20 young people from Bethlehem and London have been meeting since the beginning of October 2010 in their respective countries to explore the impact of conflict on their lives and communities. The videos they have produced in the framework of the project will inform a live debate show to be launched in the UK on 18 November 2010. 

This is the first time Our Everyday Lives TV (OELTV) launches a live TV debate programme that brings diverse groups of young people together to discuss about the conflict in their lives – asking them what future they see for themselves and whether they believe there can be peace in their time? 
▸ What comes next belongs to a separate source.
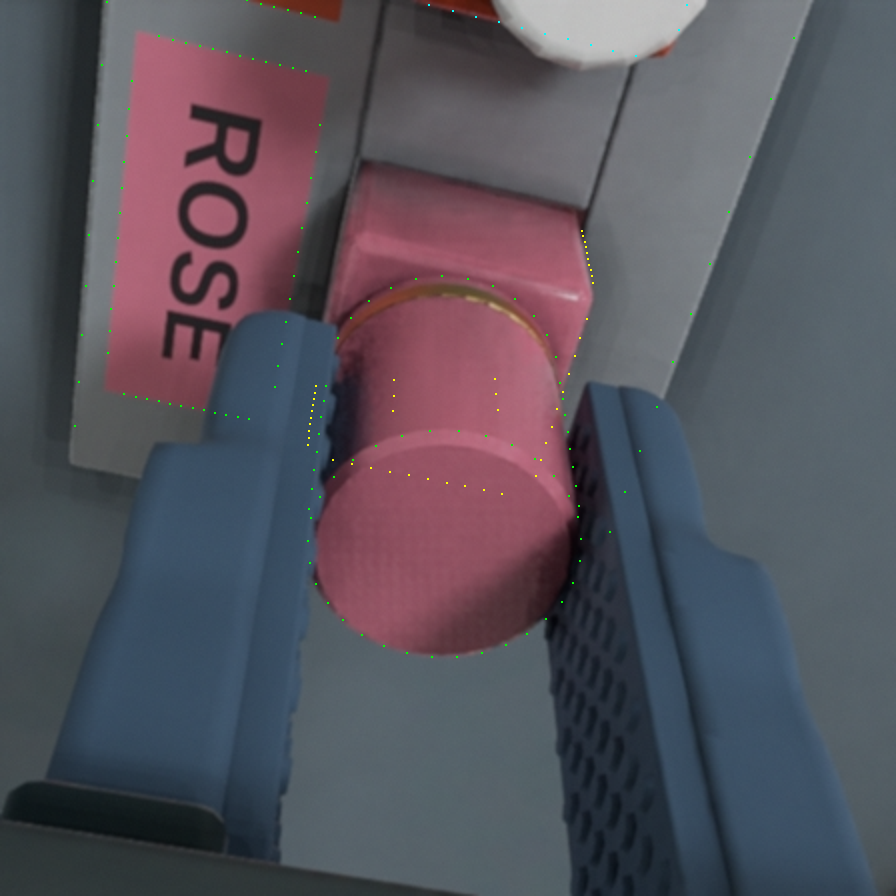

Young people are often seen as the innocent victims of conflict – passive, silent bystanders confined by political, religious, racial, territorial or family wars that they do not understand and can do nothing about. A conflict takes lives, imprisons family members and friends, creates fear and loathing, denies futures, prevents education and healthcare, stops food, breaks economies, yet the resilience, particularly of children and young people, to survive is evident around the world. 
“We want to learn about other conflicts, understand the difference between our conflict and what young people in England experience. We want to make new friends, learn how to film and learn from each other,” says a young person from Bethlehem. 

OELTV project is facilitated by Mouth That Roars (MTR), an international not-for-profit youth media company. MTR was set up in 1998 with the sole purpose of training marginalised young people, who would not normally have access to media resources, in video production. OELTV aims to teach young people to become “conscious and informed” online programme makers, involving them at all levels of production, whilst developing essential life skills.